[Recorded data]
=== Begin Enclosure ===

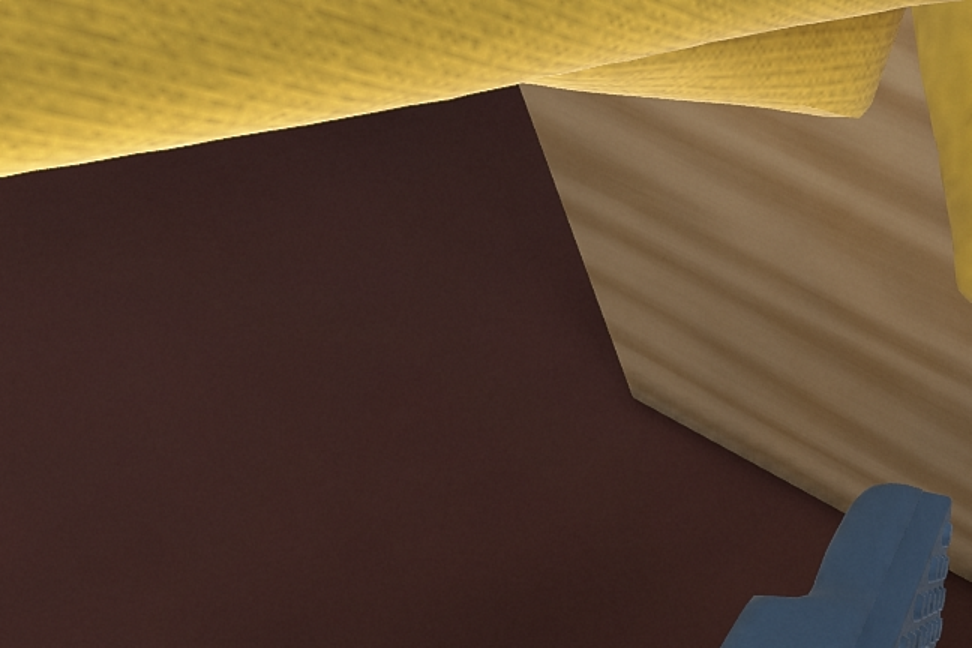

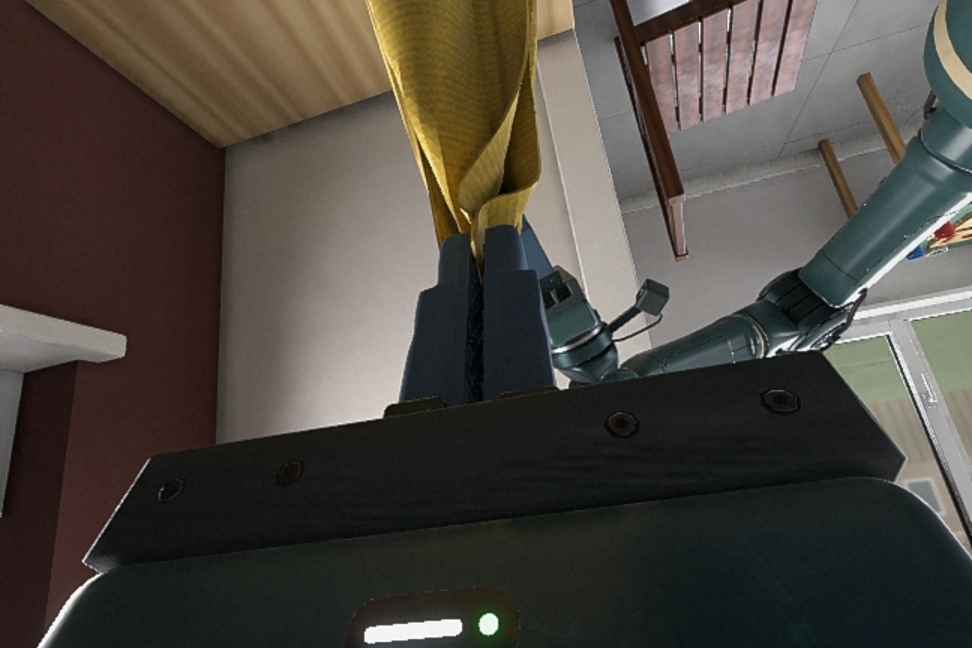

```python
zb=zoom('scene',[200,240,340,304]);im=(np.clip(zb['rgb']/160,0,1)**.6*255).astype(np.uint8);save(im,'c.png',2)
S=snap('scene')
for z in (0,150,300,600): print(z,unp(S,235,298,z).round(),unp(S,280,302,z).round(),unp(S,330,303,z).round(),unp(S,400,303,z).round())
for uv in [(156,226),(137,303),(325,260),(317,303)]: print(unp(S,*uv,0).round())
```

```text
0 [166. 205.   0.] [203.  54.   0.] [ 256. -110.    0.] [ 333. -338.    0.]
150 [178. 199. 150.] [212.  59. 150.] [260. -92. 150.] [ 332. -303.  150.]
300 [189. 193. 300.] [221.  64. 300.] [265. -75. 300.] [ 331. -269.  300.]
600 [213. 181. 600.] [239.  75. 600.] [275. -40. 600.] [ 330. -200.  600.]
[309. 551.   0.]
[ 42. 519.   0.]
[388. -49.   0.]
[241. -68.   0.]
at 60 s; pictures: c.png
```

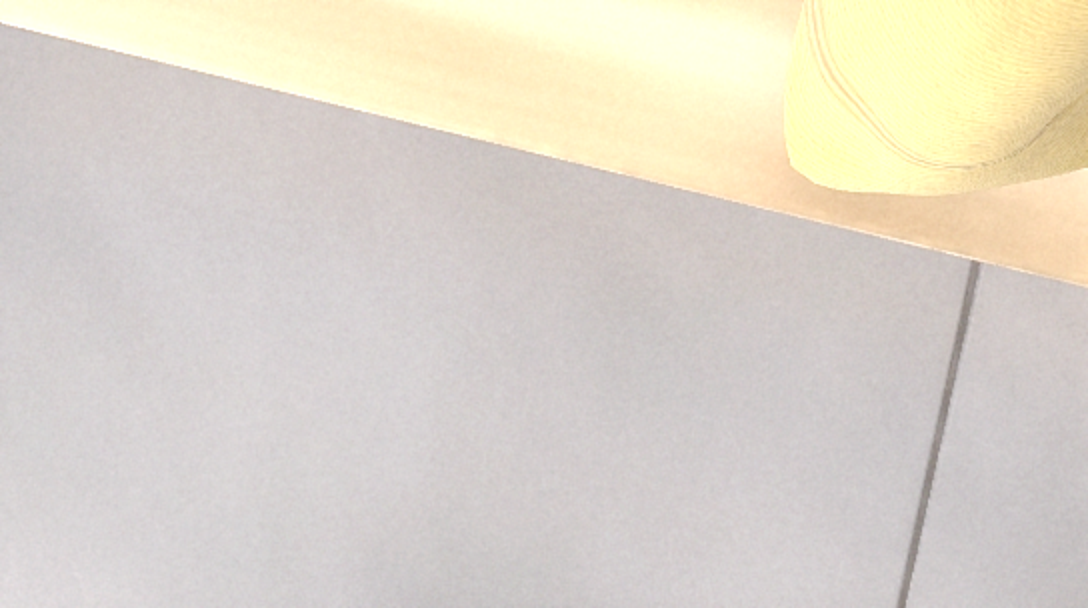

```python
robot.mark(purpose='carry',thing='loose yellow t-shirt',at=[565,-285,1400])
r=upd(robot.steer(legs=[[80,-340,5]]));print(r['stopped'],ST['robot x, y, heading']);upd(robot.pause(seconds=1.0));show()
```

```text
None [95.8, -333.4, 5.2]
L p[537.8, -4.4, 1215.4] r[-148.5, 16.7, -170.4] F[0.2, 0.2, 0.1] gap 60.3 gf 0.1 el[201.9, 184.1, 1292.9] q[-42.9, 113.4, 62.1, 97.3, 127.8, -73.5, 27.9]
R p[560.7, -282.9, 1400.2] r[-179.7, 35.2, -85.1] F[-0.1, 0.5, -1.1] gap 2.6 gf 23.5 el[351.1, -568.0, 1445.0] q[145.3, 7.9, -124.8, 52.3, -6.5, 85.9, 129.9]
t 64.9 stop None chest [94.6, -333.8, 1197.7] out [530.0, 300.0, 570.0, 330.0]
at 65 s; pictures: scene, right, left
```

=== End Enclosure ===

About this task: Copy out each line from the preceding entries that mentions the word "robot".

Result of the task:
robot.mark(purpose='carry',thing='loose yellow t-shirt',at=[565,-285,1400])
r=upd(robot.steer(legs=[[80,-340,5]]));print(r['stopped'],ST['robot x, y, heading']);upd(robot.pause(seconds=1.0));show()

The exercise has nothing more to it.